As necessidades são tão diversas que Paula até foi confrontada com uma das mais prementes, mas para a qual considerou não estar à altura: “Dar explicações de Matemática e Físico-Química a estudantes de bairros carenciados. Aí, tive de confessar a minha total incompetência para ajudar”, conta. Outro dos projetos com maior necessidade de voluntários era este onde Paula se encontra: “Disseram-me ‘precisamos de alguém que fale com as pessoas, quer fazer?’, e eu disse que sim.”
Estavam assim combinadas as expectativas da Santa Casa e as de Paula, que antes de iniciar este projeto, confessa, tinha como “maior expectativa ser útil e criar valor na vida das pessoas”. Retribuir a ajuda à Santa Casa A história que levou Paula a escolher a Santa Casa para fazer voluntariado começa antes de a própria ter nascido. “O nome da Santa Casa sempre esteve presente na minha casa. A Santa Casa ajudou os meus pais, no início da vida em comum deles, pelo período que estávamos a viver no país e que foi um contexto um bocadinho complicado. Eu cresci sempre a ouvir dizer que a Santa Casa nos ajudou. Lembro-me de ter 10, 11 anos, num sábado, de acabarmos de almoçar e de o meu pai ir ver um boletim de jogo que estava premiado. O meu pai disse que não queria levantar o prémio e eu, na ânsia de querer receber o dinheiro, perguntei porquê.
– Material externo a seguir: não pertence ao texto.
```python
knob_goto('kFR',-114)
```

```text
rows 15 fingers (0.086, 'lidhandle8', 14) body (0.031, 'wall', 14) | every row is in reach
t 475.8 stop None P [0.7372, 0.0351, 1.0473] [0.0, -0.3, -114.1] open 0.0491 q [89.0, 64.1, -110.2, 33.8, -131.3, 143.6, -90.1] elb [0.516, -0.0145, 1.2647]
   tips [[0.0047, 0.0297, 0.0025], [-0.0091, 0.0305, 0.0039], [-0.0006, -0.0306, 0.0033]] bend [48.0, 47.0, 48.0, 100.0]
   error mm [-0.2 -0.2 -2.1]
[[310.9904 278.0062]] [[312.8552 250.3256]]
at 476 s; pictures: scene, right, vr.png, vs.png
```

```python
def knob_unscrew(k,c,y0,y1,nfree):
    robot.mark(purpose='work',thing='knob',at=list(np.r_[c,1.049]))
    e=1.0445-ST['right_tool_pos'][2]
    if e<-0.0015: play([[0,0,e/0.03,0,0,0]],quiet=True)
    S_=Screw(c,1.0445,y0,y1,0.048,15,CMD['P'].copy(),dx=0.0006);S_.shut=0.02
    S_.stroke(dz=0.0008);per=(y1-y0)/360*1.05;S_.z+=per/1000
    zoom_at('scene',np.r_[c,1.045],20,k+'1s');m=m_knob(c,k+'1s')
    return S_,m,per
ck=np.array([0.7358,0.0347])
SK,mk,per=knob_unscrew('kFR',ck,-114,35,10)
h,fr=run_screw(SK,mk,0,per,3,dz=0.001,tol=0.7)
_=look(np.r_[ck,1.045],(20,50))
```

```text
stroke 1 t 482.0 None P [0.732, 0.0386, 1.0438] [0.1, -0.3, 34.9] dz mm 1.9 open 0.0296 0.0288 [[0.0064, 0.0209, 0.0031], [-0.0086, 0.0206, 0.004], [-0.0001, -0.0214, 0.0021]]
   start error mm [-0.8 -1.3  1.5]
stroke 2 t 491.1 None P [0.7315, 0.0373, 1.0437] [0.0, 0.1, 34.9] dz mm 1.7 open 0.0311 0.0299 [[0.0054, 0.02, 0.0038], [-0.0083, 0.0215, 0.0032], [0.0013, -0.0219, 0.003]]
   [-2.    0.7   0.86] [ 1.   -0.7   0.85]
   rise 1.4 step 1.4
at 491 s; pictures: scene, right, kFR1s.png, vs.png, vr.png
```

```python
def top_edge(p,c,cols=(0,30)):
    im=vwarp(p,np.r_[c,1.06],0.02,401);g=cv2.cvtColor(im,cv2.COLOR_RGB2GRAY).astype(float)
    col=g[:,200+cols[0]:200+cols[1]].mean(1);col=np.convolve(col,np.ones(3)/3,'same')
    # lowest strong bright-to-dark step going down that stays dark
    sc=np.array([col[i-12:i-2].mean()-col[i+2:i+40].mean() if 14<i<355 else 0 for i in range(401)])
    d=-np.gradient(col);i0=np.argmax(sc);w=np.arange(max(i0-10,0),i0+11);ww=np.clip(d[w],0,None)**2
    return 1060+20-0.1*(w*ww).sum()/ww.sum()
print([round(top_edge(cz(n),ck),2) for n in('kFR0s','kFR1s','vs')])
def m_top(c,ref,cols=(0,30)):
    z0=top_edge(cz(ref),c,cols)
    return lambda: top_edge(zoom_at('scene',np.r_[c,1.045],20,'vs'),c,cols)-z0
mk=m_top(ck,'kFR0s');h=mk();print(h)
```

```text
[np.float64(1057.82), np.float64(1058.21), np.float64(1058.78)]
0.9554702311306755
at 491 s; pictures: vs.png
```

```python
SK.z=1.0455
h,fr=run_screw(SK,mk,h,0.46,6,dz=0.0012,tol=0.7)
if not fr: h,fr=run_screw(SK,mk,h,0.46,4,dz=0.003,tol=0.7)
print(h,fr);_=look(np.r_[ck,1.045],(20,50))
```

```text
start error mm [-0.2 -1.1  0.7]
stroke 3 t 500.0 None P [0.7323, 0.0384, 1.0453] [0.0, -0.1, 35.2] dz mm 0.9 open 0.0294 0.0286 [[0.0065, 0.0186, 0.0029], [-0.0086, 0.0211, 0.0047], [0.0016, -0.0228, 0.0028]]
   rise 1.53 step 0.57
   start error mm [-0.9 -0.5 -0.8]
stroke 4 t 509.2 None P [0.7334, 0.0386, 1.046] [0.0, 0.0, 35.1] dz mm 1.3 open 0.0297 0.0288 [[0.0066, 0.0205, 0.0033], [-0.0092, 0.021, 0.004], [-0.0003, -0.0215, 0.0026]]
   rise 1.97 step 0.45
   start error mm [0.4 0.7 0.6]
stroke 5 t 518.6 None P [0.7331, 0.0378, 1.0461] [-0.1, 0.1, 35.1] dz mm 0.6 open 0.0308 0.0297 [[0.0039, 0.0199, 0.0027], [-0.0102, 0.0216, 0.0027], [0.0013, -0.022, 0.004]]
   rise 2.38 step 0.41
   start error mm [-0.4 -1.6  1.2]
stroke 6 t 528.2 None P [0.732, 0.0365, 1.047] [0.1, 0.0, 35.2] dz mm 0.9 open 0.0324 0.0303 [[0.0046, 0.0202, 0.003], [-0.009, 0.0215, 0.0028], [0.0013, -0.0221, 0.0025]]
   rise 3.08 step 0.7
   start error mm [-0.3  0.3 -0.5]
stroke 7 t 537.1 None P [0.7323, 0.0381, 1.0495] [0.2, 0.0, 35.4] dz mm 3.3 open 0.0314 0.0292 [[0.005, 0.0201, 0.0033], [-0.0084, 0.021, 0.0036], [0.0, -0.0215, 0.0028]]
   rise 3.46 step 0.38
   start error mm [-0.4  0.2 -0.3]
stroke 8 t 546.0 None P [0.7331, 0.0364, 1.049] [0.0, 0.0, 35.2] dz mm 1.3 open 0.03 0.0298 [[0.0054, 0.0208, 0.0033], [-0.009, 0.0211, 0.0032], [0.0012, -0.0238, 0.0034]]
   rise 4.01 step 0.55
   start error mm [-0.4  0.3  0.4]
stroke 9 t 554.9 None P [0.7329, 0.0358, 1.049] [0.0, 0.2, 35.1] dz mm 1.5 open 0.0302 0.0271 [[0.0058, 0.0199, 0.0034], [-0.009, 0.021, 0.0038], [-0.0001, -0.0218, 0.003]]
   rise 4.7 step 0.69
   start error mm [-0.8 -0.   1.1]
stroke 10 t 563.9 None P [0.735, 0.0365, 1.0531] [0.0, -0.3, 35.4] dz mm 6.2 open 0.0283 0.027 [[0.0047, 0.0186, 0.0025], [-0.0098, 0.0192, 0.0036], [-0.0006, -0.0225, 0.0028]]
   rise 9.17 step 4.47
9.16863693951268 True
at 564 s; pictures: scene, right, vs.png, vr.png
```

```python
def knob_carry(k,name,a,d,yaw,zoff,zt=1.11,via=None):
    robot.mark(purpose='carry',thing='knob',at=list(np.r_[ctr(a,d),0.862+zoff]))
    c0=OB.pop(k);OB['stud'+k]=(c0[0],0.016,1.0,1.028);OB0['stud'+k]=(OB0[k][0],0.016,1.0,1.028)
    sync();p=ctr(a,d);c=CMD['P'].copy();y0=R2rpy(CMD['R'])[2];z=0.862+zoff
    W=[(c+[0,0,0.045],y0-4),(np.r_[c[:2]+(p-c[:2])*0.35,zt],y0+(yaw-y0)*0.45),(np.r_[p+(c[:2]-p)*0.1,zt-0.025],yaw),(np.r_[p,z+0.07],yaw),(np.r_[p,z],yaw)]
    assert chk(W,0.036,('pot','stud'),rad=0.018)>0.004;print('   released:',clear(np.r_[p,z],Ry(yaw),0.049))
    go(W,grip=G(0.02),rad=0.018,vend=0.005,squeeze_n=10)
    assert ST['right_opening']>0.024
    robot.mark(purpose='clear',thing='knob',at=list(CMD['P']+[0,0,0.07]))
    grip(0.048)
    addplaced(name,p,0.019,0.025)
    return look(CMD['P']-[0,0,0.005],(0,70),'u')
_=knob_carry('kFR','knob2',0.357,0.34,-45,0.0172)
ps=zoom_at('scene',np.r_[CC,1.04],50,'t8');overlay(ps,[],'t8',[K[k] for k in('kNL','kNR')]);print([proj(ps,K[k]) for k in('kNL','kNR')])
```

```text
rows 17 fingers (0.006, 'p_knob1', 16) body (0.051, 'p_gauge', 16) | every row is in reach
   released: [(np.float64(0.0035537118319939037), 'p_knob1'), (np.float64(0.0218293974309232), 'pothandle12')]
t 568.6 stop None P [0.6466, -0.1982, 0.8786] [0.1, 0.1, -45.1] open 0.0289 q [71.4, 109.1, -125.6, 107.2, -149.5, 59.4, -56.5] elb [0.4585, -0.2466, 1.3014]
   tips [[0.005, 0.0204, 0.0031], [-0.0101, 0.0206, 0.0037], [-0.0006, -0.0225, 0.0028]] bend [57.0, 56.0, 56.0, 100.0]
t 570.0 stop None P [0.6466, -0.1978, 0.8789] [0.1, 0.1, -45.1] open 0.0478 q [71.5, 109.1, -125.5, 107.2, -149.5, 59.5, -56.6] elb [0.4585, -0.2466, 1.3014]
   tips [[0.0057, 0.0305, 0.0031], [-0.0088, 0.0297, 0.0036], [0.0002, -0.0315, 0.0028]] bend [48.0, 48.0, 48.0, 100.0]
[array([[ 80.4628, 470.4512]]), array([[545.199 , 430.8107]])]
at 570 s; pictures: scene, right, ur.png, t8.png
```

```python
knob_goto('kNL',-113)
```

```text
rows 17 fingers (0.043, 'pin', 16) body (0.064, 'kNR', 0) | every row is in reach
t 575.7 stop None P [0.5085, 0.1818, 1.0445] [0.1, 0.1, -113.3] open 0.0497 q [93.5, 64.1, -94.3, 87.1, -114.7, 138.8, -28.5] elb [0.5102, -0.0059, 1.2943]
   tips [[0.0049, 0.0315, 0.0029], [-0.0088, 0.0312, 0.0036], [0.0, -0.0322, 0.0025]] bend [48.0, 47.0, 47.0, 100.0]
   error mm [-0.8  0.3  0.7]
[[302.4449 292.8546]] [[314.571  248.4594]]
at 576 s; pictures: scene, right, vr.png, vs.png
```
Ele respondeu-me: ‘A Santa Casa também nos ajudou e isto é uma forma de nós ajudarmos a Santa Casa.’ Portanto, cresci com esta mensagem de que alguém nos ajudou e nós temos de retribuir.”
Por isso, Paula não tem dúvidas de que a sua missão é hoje “retribuir” aquilo que a Santa Casa fez pela sua família, “não interessa se foi muito ou pouco”. Também hoje, a voluntária partilha esses princípios com a filha e está desejosa que complete os 16 anos para poder participar já em algumas ações de voluntariado. “Ela já tem essa consciência e também partilho muito do trabalho que é feito aqui, o retorno que nos dá, para que ela perceba que o trabalho na vida não tem sempre de ter um salário económico, se calhar o salário que mais gozo nos dá é o emocional.”